Sunday, July 24, 2005

Job Market in W.Va. Defies Efforts to Reform Welfare

We should measure welfare reform on whether it succeeds in lifting the poor out of poverty. Not just on whether case loads are reduced! Hopefully this will be a priority for a restored Democratic congress, but given the New Democrat leanings of the modern Democrats somehow I doubt it.

Job Market in W.Va. Defies Efforts to Reform Welfare: "She has just turned 30, but her left ankle, crushed when her Dodge compact slammed into a cliff four years ago, keeps her limping, in pain and out of work. Just getting around is a job. She lives in a hollow where the roads twist like whirligigs and it takes half an hour to get to the grocery store -- 45 minutes if you end up behind a coal truck. But she no longer has a car, so she has to grab rides from relatives when she can.


Pedestrians and cars filled McDowell Street in downtown Welch, W.Va., in the 1970s, left.
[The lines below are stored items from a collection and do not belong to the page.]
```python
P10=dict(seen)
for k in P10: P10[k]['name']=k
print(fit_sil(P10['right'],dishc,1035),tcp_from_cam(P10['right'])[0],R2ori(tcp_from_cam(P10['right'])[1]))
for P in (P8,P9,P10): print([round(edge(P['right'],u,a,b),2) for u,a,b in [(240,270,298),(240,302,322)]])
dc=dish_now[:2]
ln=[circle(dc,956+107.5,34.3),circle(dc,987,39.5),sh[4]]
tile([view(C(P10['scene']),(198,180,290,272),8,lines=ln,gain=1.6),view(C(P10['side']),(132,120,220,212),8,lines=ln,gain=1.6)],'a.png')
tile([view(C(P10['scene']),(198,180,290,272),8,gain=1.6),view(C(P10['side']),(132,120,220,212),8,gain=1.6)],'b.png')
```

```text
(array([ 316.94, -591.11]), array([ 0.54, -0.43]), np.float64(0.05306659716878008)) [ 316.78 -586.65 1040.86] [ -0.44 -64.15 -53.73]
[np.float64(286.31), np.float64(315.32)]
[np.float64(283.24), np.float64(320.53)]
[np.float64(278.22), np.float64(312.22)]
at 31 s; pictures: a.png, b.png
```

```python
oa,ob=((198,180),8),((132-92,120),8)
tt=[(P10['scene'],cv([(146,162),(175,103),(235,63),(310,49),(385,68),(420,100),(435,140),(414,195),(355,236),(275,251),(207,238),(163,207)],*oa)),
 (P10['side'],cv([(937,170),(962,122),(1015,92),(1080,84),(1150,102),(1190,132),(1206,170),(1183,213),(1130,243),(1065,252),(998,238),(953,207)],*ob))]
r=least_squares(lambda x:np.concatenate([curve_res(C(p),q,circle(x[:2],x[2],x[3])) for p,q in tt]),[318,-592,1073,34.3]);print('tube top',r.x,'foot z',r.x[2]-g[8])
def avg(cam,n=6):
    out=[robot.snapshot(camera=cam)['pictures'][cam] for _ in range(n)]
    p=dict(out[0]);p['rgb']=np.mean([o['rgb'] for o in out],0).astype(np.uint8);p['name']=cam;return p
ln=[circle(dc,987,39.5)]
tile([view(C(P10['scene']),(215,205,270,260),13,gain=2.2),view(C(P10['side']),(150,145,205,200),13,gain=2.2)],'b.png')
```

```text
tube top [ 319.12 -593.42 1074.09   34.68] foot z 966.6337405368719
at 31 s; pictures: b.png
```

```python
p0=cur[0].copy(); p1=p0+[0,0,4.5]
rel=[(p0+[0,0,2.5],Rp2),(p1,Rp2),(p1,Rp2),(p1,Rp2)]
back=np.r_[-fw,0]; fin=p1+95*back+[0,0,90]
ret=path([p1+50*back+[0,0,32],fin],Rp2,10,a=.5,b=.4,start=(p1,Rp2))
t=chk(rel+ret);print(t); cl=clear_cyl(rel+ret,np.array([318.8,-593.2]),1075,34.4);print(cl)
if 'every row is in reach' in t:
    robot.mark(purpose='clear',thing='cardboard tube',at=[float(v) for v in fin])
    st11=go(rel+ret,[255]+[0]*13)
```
Since the coal boom ended, however, cities such as Welch have struggled with poverty and high rates of unemployment.
Pedestrians and cars filled McDowell Street in downtown Welch, W.Va., in the 1970s, left. Since the coal boom ended, however, cities such as Welch have struggled with poverty and high rates of unemployment. (West Virginia State Archive Via Associated Press)

Diamond received welfare, or Temporary Assistance to Needy Families (TANF), until the 60-month limit ran out. Nearly two years later, she began receiving disability checks, or Supplemental Security Income (SSI). She gets $479 a month and $160 in food stamps. Still, she says, she can barely afford the electric bills for her trailer or food for her 8-year-old daughter.

She believes this is how it will always be. 'I can't work at all,' she said, 'and there ain't no jobs here no how, except in the coal mines. There's nowhere else for me to go, neither. Without my family, I would not survive.'

In the Central Appalachian coal country, where the land is famously rich and the people famously not, welfare caseloads are down, but poverty still flourishes. Since the 1996 welfare reform law, or Personal Responsibility and Work Opportunity Reconciliation Act, took effect, the rolls in West Virginia have dropped from 38,404 to fewer than 10,000. In general, the law -- which sets a five-year limit for receiving welfare and requires recipients to get an education, take job training or perform community service -- is considered a success. But in West Virginia, many former recipients are worse off than before, according to research by West Virginia University.

Even as the Senate is considering reauthorizing the welfare reform act with stricter work requirements and more child care funding, a prime goal of the act -- moving welfare recipients into jobs -- remains elusive in rural West Virginia, according to the research, done in conjunction with the state Department of Health and Human Resources. A year after their checks stopped, 73.1 percent of former recipients were unemployed, 65.6 percent reported not being able to afford their basic utilities, and only a small proportion believed that their prospects for the future were good (11.3 percent) or excellent (3.1 percent), the researchers found."